W poniedziałek Ministerstwo Zdrowia zaraportowało o 5 733 nowych przypadkach zakażenia koronawirusem. Poinformowano też o śmierci kolejnych 121 pacjentów. Ubiegłej doby wykonano 25,1 tys. testów. Dzień wcześniej resort przekazał, że było ich 24,6 tys. W sobotę poinformowano natomiast o 42,1 tys. wykonanych testów.
Podczas poniedziałkowej konferencji prasowej minister zdrowia Adam Niedzielski został zapytany o spadającą w ostatnich dniach liczbę wykonywanych badań pod kątem zakażenia wirusem SARS-CoV-2.
- Dzisiejsza niska liczba to przede wszystkim jest kwestia weekendu, a wręcz niedzieli, kiedy to badań jest mniej robionych i punkty drive-thru są otwarte nie w tak szerokiej dostępności. Ja bym żadnych wniosków nie wyciągał z dzisiejszych wyników - podkreślił szef resortu zdrowia.

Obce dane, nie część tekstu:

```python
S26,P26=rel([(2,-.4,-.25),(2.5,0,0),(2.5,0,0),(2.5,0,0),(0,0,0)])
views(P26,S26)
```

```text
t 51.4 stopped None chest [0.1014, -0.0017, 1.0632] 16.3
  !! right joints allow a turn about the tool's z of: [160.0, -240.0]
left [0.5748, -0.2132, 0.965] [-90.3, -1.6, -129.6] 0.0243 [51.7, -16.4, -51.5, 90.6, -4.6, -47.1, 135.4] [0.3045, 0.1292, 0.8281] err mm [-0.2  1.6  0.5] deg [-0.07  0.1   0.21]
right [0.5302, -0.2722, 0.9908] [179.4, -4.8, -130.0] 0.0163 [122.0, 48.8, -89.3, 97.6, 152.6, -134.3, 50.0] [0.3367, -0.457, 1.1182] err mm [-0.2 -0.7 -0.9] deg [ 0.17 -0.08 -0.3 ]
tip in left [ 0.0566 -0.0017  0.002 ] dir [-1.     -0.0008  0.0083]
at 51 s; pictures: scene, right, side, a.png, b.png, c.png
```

Niedzielski zapowiedział też, że wkrótce w całej Polsce możliwe będzie wykonanie testu antygenowego w placówce POZ. Zaznaczył jednak, że nie wszyscy otrzymają skierowanie na test, bowiem o dopuszczeniu do badania będzie decydował lekarz pierwszego kontaktu.
Dr Łukasz Jankowski, prezes okręgowej izby lekarskiej w Warszawie, ocenił, że mniejsza liczba wykonywanych testów może świadczyć o tym, że "nie panujemy nad przebiegiem epidemii". - Doszło też do pewnej erozji zaufania pacjentów w stosunku do systemu ochrony zdrowia, a więc i także do systemu testowania, kwarantanny i izolacji - ocenił Jankowski.

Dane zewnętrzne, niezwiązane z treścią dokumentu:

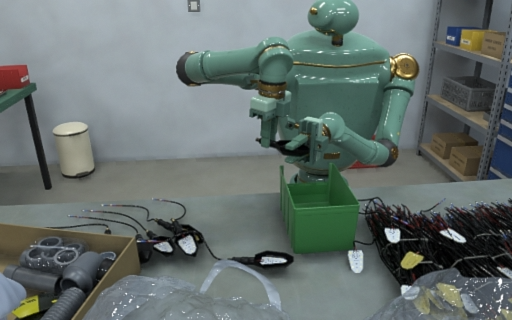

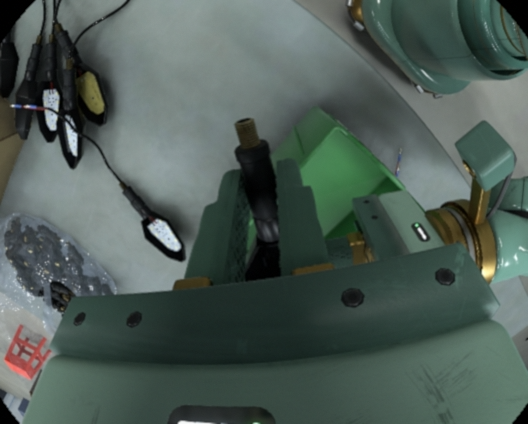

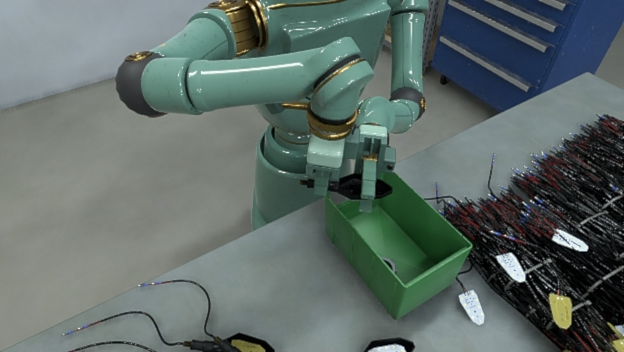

- Zaryzykuję nawet stwierdzenie, że jest to "wypracowany" brak zaufania, bo przez ostatnie siedem miesięcy mieliśmy ogromne zmiany w strategii. Były one chwiejne, zmieniały się z dnia na dzień, a społeczeństwo było zdezorientowane. Z mojej obserwacji wynika, że obecnie pacjenci nie chcą zgłaszać się na test, jeśli nie mają ciężkich objawów. Również z tego powodu, że nie chcą, by kwarantanną została nałożona na ich rodziny czy tego, że dana osoba straci pracę w czasie kwarantanny - stwierdził.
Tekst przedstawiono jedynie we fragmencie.